Mikhail Gendelev
Jerusalem July 2004
In the Spring of 2004, several rooms of the Israel Museum, the country's main artistic platform, were used by an exhibition - a retrospective, selective, fundamental and simply tremendous exhibition of works by Jan Rauchwerger.
To say that I was overwhelmed is to say nothing.
Of course, I knew Jan, I had known him for more than a decade, I had seen his paintings, I had known for certain that Jan Rauchwerger was a brilliant artist, inventive, technically and technologically perfect, civilized, very much in demand...
That is to say, he had received enough laudatory epithets for a comfortable existence as an artist in life, for his persona - in the art world, and for his name - in critical reviews; assets for a clever modern artist to live on during his lifetime and with some to spere for his heirs.
All these words-epithets both mean something in general, direct, literal sense and, sometimes, even correspond to the object of enthusiasm in a figurative, approximate sense.
In a word, a strong master, contemporary to me, to us, to the culture of our state, to the phase in the history of art. A contemporary artist. Which means modern, but not in the sense given the word "modern" in soviet and postsoviet times, when it was assumed that only modern art is provided with the necessary avanguardist and postmodernist apparatus which distinguishes it from the "non-modern" - archaic or technologically obsolete. This interpretation has brought about a mix-up of notions, while in our understaanding the modern art is no more than the art accompanying our time, the art that coexists with our life. Thus, the expression "contemporary art" is absent from Russian usage: the word, but not the notion. There is a vital need to, so to speak, de- symbolize the concept of modern artist; otherwise there is no understanding of the phenomenon called the modern artist Jan Rauchwerger. Our modern artist.
So then, to repeat, I was shaken by Jan Rauchwerger's Jerusalem exhibition. Not by the combined and honest representation of the whole abovementioned set of characteristics and qualities of art, in this case, of a modern Israeli artist whose coloring is - "outstanding", culture - "excellent", taste, color, composition - "flawless" - but!
... but - I was struck by the sharp change in the calibre. By the switch of focus - by a new class of statement, a new level of the act. By the enlargement of the of scale of the whole corpus of his works - singly, and as a body, as a totality of this whole monographic exposure. This was not a collection as an exhibition; not an exhibition as an exhibition; but a great artist himself - as an exhibition!

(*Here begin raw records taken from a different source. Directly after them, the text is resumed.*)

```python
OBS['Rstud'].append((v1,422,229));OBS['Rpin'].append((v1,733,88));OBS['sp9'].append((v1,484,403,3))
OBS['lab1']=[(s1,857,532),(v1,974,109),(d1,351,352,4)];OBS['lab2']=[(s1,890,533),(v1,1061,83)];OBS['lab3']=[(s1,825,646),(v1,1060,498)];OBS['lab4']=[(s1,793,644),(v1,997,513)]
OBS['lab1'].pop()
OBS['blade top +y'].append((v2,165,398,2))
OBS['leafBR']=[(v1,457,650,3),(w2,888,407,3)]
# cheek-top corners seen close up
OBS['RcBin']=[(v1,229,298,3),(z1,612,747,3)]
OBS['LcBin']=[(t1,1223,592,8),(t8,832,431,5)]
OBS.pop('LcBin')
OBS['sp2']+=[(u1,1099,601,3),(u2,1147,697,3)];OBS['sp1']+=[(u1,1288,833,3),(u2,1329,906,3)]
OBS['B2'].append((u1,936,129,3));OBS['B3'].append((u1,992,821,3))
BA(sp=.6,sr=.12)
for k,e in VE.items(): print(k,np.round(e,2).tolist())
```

Yes, it was just here, in the space of the display, at theexhibition to the overwhelming effect of the whole composition - no! Here, the polyphonic effect has been set in beforehand and predetermined from above, by the range and the quality of the talent realized in his artistic activity. Accompanied, of course, by an exceptional refinement of technical means and solutions (one cannot do without), and by the God-given inspiration of his works (again, one cannot do without that).

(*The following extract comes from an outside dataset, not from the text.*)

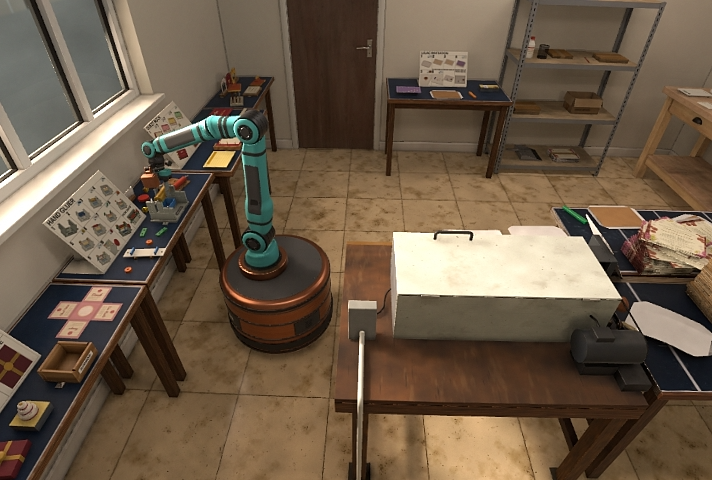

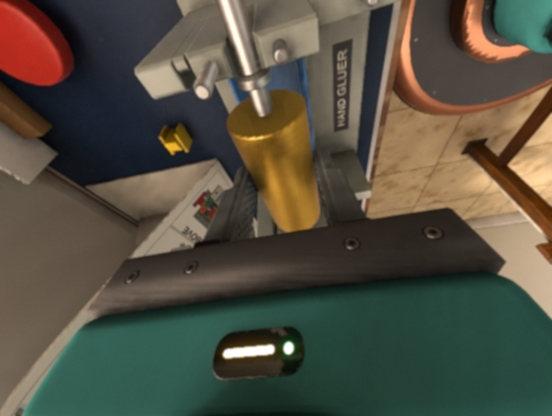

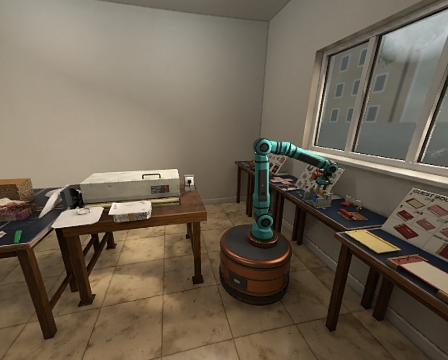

There follow from it two, possibly too superficial, considerations, or rather two barely motivated conclusions, and not even conclusions but suggestions, since these considerations follow the impression rather than form it.

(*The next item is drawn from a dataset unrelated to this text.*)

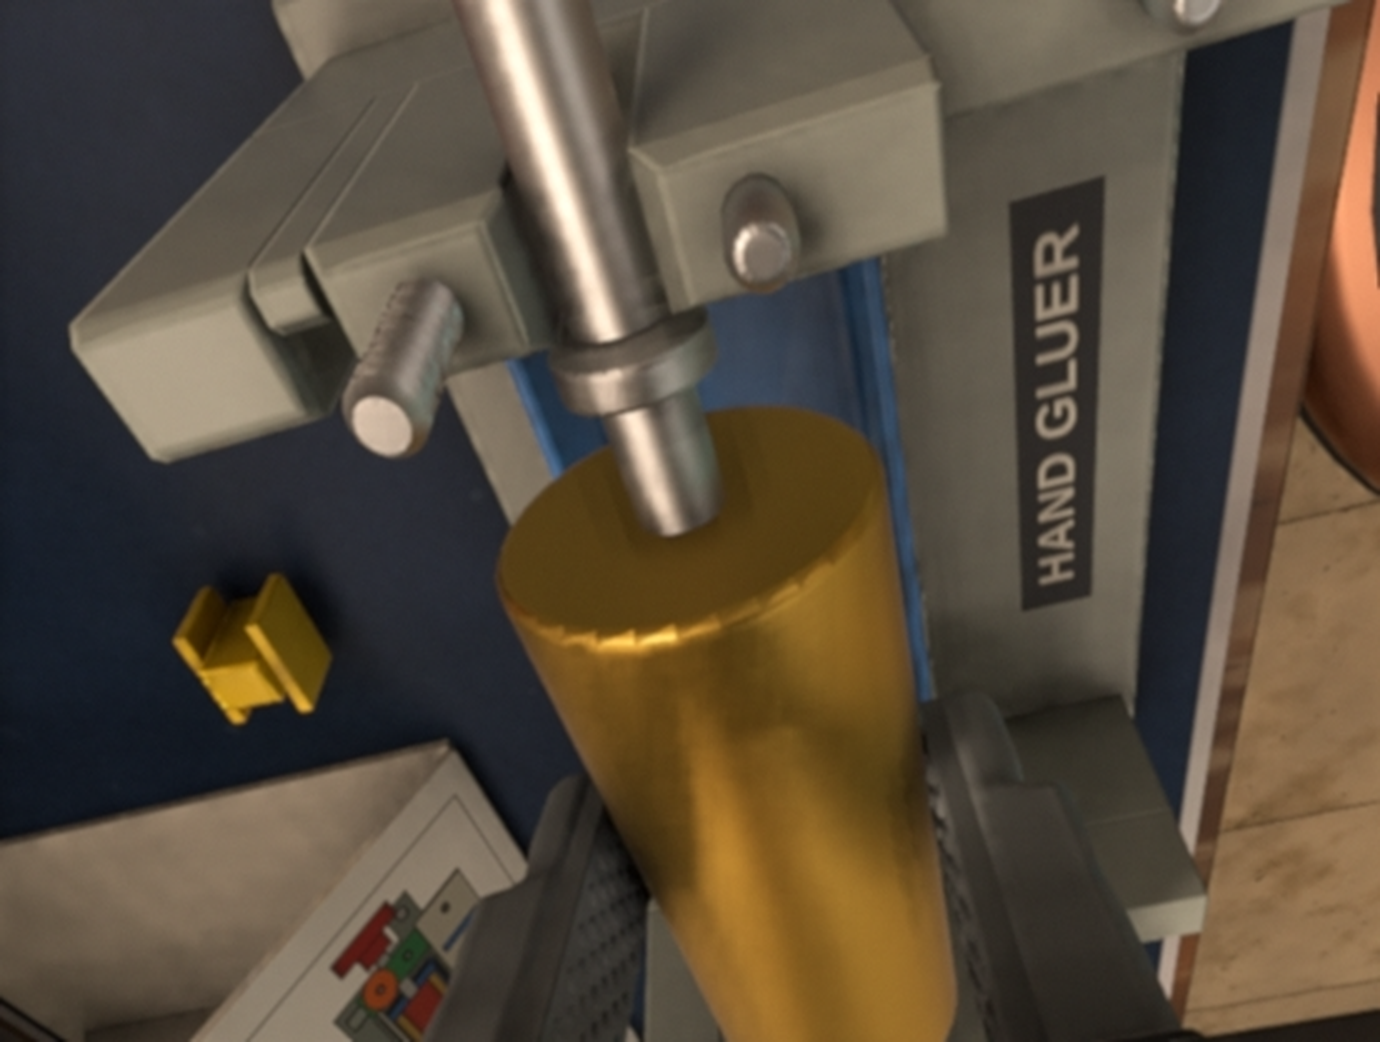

Firstly, the very existence of Jan Rauchwerger in art, to be precise, in modern art, and to be even more precise, in contemporary art allows us, or rather makes us: either doubt whether the status-notion of an artist belonging to his time is authentic and necessary or, if this is so, whether the status and the hierarchy of modern art should not be revised under a new and different light, granted the live and tangible - here he is! - presence in art of the persona of Jan Rauchwerger1 stature.
I shall simplify - if Jan Rauchwerger's work is not "modern art", Jan will dispense with the latter and somehow manage by himself; if, however this is modern art itself, then, with Jan's (and others' if there are such to be found) presence in it, the Art can peacefully dispense with the adjective.
And - secondly. For some reason, our state, I mean the great Israel "from sea to sea" where we swim in rivers of milk and honey, this our small and hardly first-rate state, in a sense of producing masterpieces of worldwide importance (at least for the last couple of thousand years) - for some reason this our state and this our art of this our state did not until now present to the admiring world an artist of the scale both in talent and the ultimate perfection of execution - like Jan.
And the fact that it did happen, makes my heart, quite experienced and not too inclined to admiration, to beat in a rhythm smacking of something national-patriotic, even of Zionist tympanis and tambourines. With a feeling of a certain national pride. With pride for a contemporary and a compatriot. For the very fact of existence and the miracle of existence of such a compatriot. In our great artistic country of milk and honey.
And I would be happy if they could share my enthusiasm in Russia, in Jan's biological, so to speak, native land where he was born and learned, where lay the graves of both his ancestors and of his great teacher, the Moscow artist Vladimir Weisberg.